Friday 21 September [10pm - 6am]

16-18 Whitechapel Rd., E1 T:020.7375.3774 Tube: Whitechapel/Aldgate East
general £12 | concessions £8

Never ones to get stuck in a stylistic rut, Sud Electronic keep things moving at their seventh birthday party this coming Friday with a typically refreshing set of guests. Quite why Parisian John Thomas has never played on these shores is a bit of a mystery, given his deft reputation as both a producer and DJ which has earned patronage from techno luminaries Jeff Mills and Laurent Garnier. His set, at least, will represent a slighter tougher direction for Sud; though, on the other side of the coin, they have Michel Baumann aka Soulphiction playing live (with vocalist Suzana Rozkosny) and also DJing. Baumann's a key figure in the German house scene, running the impeccable Philpot imprint as well as producing under guises such as Jackmate and Manmade Science.

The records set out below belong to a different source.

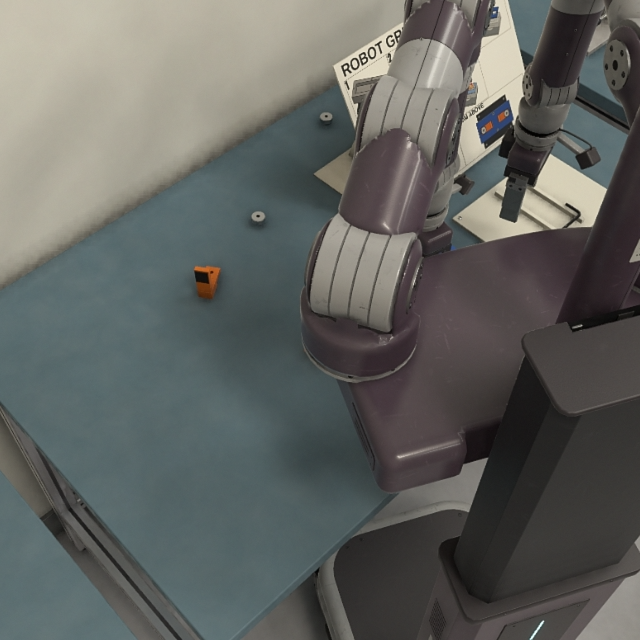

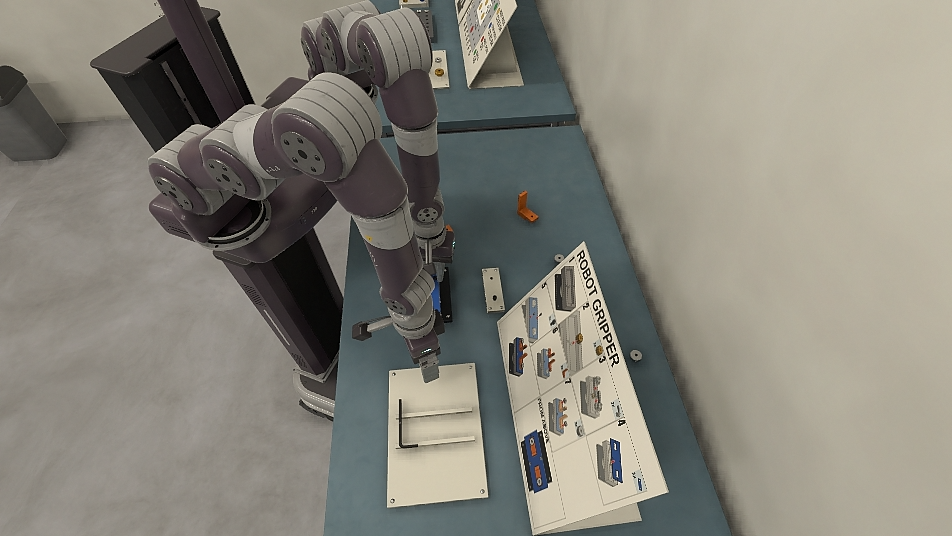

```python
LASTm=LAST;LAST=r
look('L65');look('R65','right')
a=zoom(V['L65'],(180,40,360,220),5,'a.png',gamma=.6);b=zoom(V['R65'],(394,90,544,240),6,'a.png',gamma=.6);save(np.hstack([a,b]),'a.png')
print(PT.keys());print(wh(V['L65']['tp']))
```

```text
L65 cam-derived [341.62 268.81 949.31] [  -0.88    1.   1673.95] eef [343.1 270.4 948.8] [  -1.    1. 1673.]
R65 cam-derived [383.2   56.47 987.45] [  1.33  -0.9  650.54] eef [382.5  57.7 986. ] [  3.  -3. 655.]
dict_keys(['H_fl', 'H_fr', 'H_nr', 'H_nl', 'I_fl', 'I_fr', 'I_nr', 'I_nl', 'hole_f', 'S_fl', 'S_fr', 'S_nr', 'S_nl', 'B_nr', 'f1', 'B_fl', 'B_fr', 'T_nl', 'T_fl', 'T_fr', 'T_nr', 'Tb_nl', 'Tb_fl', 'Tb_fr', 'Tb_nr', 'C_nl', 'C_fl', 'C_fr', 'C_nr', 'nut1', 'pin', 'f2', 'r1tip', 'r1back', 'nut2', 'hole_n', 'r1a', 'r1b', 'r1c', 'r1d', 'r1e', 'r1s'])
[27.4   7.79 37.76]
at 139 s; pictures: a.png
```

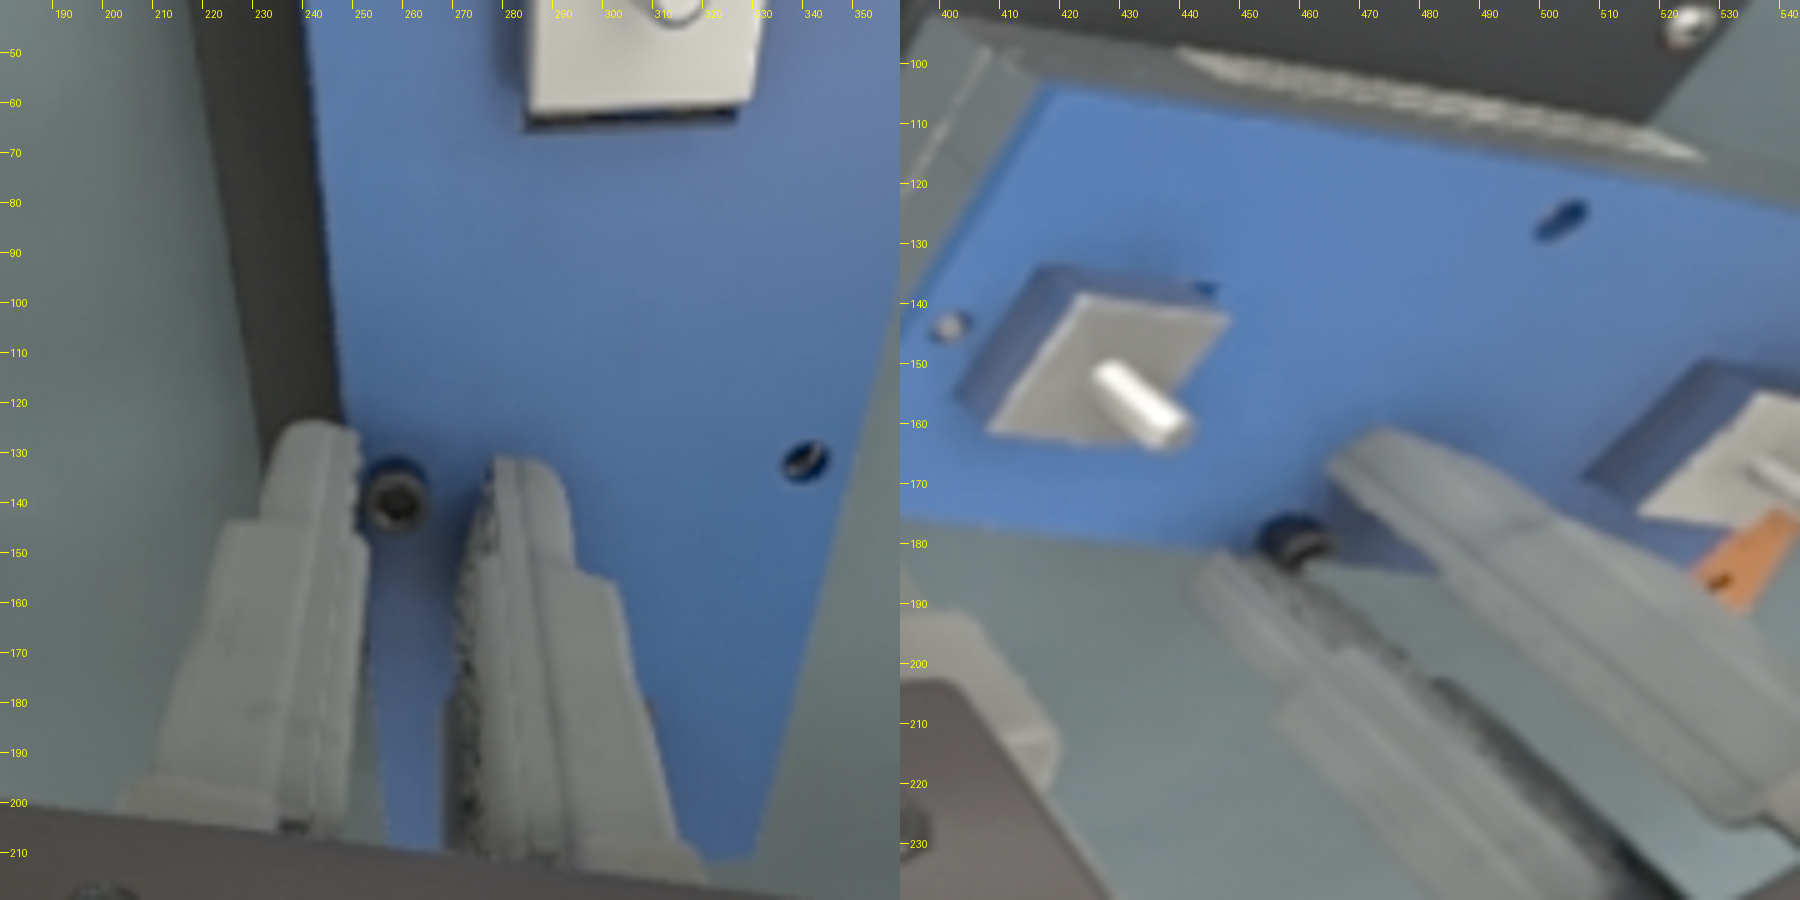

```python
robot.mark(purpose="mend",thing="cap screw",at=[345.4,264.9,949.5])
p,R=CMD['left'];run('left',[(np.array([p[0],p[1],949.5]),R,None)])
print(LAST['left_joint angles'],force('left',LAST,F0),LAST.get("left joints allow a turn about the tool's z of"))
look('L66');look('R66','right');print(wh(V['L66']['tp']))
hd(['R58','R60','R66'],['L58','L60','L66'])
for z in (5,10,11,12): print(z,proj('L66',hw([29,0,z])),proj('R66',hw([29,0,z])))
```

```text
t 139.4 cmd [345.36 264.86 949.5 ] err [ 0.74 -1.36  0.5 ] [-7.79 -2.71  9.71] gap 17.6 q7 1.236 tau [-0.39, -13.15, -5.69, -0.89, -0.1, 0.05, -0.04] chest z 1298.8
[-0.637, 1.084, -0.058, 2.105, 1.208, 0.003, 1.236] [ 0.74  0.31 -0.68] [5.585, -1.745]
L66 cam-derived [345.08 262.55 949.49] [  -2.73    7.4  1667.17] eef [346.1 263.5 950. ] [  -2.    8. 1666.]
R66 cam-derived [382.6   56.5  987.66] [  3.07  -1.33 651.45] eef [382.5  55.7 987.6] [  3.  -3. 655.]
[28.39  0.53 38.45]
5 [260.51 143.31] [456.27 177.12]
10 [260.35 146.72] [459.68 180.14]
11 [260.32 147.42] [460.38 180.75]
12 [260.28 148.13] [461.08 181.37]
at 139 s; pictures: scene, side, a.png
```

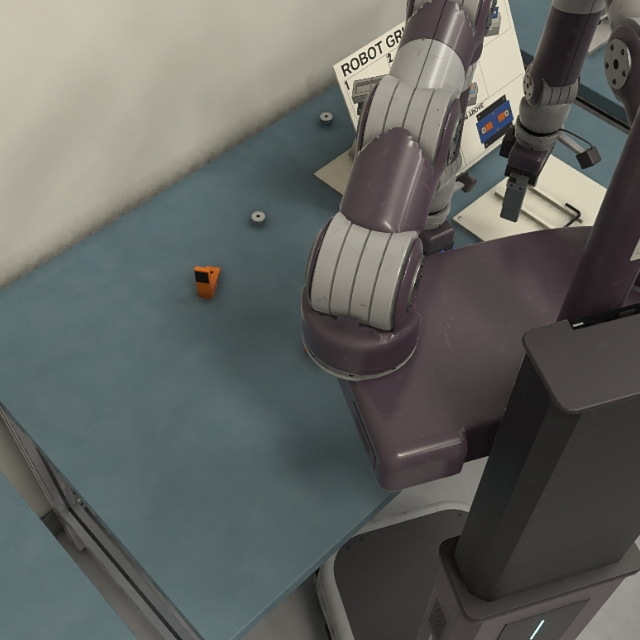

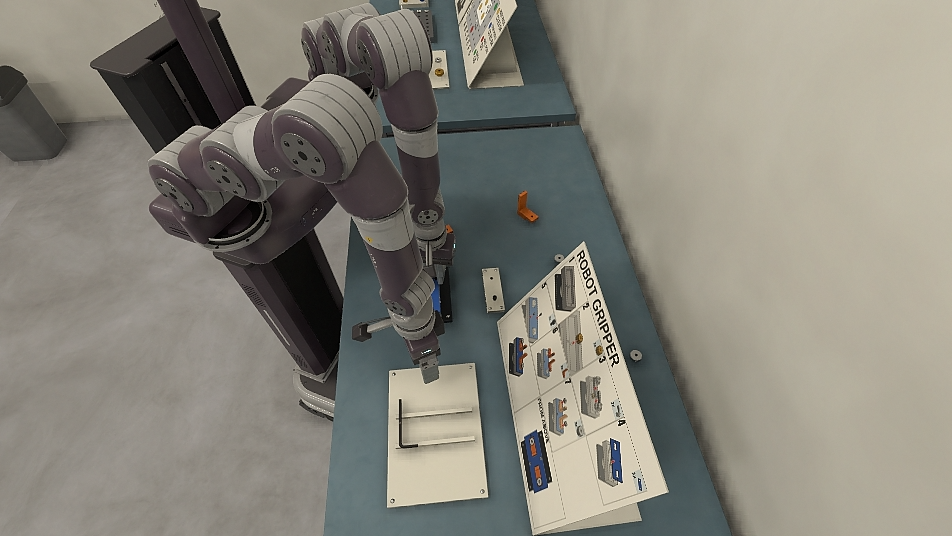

His Soulphiction alias is reserved for his most soulful output -- think Theo Parrish or Moodymann as references. With Sud residents Nick Craddock and Lakuti joining the musical dots, and independent cinema screenings in the second room, it should be a satisfyingly diverse evening, which Sud's vibrant crowd will no doubt lap up.

NB: also on the same night catch Bleep43's fifth bday party with Surgeon and Legowelt. On Saturday night catch Lost's Spacebase with Luke Slater at Plastic People.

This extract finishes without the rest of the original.